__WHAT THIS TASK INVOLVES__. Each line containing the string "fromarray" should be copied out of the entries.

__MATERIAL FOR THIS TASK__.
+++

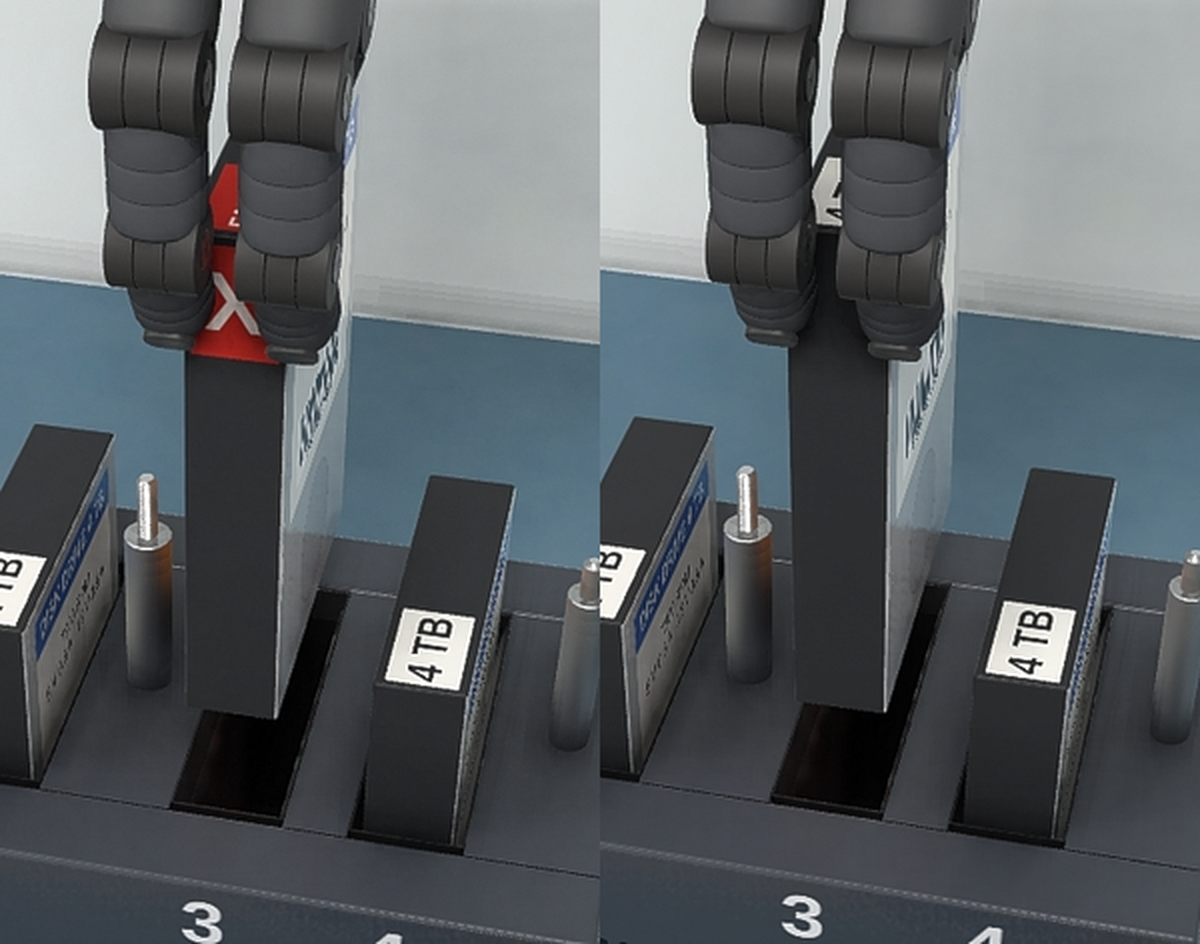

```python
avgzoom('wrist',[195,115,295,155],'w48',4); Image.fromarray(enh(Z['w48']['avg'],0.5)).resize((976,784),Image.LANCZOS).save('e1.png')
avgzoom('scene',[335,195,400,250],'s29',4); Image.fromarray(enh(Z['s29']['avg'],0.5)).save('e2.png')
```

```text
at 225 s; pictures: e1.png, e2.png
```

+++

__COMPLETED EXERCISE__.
avgzoom('wrist',[195,115,295,155],'w48',4); Image.fromarray(enh(Z['w48']['avg'],0.5)).resize((976,784),Image.LANCZOS).save('e1.png')
avgzoom('scene',[335,195,400,250],'s29',4); Image.fromarray(enh(Z['s29']['avg'],0.5)).save('e2.png')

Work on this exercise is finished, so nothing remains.